Bobbie G. Bayless, Bayless & Stokes, Houston, TX, for defendants.

MEMORANDUM AND ORDER

CRONE, United States Magistrate Judge.

Pending before the court is Defendants Medical Towers, Ltd. (MTL), Diva Corporation ("Diva"), and David A. Lawson's ("Lawson") Motion for Summary Judgment (# 45). MTL, Diva, and Lawson seek summary judgment on Humphreys' claims of intentional infliction of emotional distress, hostile environment and quid pro quo sexual harassment, sex discrimination, retaliation, constructive discharge, and violations of the Texas Commission on Human Rights Act ("TCHRA"). Defendants also contend that Lawson cannot be held personally liable in this action and dispute certain elements of damages claimed by Humphreys.

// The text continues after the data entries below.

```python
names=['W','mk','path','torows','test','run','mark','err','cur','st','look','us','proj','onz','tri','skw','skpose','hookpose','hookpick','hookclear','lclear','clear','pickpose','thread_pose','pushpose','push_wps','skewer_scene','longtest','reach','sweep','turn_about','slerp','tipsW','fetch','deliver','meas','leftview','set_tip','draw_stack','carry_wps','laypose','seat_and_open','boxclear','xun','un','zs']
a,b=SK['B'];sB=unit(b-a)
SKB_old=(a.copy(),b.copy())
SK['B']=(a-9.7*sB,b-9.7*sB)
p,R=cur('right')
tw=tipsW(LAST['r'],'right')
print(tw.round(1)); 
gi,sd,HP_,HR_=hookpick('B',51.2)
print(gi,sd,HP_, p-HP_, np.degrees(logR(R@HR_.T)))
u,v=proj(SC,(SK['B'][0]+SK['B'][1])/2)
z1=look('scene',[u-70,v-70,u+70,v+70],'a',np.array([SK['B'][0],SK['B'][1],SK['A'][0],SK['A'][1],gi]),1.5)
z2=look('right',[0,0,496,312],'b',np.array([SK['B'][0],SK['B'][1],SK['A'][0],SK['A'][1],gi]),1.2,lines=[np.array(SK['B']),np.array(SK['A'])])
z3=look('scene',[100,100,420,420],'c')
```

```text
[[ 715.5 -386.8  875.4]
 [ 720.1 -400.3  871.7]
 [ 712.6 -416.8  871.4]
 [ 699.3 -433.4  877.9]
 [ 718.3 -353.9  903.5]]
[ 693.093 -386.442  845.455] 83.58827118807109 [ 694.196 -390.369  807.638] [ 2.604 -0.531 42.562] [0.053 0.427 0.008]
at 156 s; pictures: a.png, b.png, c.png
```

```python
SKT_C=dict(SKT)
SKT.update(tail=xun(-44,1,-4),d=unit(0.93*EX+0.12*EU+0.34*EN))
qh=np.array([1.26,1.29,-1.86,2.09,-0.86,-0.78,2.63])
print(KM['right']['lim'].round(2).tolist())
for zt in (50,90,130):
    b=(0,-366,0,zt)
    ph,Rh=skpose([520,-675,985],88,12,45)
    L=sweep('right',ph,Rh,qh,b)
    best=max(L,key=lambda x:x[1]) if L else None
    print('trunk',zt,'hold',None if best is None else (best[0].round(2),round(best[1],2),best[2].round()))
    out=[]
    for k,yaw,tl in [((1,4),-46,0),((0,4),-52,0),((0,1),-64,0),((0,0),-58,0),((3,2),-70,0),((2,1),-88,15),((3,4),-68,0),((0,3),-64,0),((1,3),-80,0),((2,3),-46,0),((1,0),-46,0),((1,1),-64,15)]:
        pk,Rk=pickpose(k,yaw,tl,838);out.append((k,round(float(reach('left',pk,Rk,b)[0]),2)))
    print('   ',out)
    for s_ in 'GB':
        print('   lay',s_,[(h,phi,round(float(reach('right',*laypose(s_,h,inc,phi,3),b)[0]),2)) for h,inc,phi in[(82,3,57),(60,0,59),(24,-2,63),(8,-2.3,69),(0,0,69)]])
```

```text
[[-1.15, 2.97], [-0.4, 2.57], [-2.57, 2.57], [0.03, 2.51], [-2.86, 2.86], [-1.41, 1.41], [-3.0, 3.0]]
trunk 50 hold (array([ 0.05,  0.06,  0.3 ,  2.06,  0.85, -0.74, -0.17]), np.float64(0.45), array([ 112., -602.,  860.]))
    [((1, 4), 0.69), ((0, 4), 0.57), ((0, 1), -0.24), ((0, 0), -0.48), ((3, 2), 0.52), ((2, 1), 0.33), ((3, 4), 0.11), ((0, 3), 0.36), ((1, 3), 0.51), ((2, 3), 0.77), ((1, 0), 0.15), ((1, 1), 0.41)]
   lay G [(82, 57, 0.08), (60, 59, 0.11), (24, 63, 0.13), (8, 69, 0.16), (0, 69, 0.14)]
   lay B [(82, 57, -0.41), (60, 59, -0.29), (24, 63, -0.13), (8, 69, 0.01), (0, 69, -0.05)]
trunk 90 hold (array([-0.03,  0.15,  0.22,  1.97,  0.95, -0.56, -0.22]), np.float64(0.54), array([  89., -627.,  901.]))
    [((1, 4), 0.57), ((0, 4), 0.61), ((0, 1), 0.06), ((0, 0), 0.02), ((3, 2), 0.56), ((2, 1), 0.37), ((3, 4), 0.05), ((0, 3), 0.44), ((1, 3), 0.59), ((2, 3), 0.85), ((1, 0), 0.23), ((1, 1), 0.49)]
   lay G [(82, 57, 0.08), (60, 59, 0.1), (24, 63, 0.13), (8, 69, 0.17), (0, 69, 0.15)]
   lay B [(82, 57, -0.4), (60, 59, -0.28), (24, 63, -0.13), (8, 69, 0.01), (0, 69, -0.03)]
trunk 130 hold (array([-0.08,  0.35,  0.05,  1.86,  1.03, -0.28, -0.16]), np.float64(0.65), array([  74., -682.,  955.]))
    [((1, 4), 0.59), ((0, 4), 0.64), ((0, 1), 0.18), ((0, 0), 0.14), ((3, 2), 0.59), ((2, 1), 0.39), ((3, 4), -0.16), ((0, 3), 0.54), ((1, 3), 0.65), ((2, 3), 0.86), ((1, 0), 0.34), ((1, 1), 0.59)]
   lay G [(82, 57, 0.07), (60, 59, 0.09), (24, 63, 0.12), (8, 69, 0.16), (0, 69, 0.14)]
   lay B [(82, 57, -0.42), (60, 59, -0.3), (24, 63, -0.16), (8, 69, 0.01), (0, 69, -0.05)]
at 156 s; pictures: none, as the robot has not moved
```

Having reviewed the motion, the submissions of the parties, the pleadings, and the applicable law, this court is of the opinion that the defendants' motion for summary judgment should be granted in part and denied in part.

I. Background.

On April 1, 1988, Humphreys was hired by MTL, a limited partnership which owns the Medical Towers Building located at 1709 Dryden in Houston, Texas. Humphreys was originally employed as an administrative assistant to Lawson, who was her supervisor. Lawson is the president and sole shareholder of Diva, which, in turn, is the general and managing partner of MTL. Lawson is also a limited partner of MTL. Diva has a contract to provide management services for MTL. Humphreys was promoted to bookkeeper and later, in the Spring of 1989, to building manager. Humphreys' responsibilities as building manager included administration of the office, tenant relations, and overseeing the bookkeeping.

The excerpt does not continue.